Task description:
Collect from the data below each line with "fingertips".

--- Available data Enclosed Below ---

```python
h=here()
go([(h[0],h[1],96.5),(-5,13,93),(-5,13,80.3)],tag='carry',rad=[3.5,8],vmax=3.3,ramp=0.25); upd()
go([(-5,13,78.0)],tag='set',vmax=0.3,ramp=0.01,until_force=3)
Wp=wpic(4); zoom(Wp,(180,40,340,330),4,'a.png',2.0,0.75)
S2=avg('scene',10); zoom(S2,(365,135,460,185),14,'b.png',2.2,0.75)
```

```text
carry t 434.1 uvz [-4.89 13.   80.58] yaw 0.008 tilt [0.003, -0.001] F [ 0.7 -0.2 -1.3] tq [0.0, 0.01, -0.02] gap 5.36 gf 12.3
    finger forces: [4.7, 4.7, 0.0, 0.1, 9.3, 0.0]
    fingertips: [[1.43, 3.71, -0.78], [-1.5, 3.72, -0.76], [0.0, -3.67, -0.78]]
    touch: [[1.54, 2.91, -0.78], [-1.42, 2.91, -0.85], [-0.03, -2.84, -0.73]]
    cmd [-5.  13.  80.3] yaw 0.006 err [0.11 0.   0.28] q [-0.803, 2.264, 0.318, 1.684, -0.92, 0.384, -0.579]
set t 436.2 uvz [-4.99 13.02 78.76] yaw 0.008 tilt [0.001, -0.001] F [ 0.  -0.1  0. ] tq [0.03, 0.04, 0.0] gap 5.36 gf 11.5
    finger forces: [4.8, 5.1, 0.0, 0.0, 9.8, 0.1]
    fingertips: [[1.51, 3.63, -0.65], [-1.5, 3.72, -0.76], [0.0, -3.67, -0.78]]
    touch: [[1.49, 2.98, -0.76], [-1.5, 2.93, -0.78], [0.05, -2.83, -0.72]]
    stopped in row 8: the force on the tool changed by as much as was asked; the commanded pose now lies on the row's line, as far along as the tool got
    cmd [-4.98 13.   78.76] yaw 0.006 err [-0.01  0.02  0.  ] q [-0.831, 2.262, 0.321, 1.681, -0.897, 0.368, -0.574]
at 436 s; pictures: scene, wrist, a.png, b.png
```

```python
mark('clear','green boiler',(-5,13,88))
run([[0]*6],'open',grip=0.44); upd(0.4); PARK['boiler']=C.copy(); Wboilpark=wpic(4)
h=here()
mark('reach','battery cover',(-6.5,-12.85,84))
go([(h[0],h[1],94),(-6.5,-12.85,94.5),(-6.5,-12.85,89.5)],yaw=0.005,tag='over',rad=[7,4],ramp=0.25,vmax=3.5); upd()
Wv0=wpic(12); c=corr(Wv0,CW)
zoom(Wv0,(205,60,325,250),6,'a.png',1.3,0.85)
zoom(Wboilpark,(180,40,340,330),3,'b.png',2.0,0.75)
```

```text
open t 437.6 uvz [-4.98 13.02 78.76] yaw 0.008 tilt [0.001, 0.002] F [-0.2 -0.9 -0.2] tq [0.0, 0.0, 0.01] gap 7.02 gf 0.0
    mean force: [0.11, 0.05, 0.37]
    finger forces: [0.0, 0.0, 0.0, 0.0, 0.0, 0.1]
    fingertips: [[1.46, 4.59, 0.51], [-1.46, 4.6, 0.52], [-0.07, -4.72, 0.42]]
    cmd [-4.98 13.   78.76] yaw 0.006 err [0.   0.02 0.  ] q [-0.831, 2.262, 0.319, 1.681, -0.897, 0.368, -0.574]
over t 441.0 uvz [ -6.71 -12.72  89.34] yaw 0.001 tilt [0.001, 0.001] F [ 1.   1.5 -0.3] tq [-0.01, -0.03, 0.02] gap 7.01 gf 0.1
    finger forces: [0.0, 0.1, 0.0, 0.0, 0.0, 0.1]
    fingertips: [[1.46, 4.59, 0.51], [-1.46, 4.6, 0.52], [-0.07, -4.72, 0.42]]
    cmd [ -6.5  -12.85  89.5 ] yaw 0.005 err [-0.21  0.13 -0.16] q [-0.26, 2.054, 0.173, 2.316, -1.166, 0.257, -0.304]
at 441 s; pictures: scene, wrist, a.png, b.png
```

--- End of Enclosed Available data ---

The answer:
    fingertips: [[1.43, 3.71, -0.78], [-1.5, 3.72, -0.76], [0.0, -3.67, -0.78]]
    fingertips: [[1.51, 3.63, -0.65], [-1.5, 3.72, -0.76], [0.0, -3.67, -0.78]]
    fingertips: [[1.46, 4.59, 0.51], [-1.46, 4.6, 0.52], [-0.07, -4.72, 0.42]]
    fingertips: [[1.46, 4.59, 0.51], [-1.46, 4.6, 0.52], [-0.07, -4.72, 0.42]]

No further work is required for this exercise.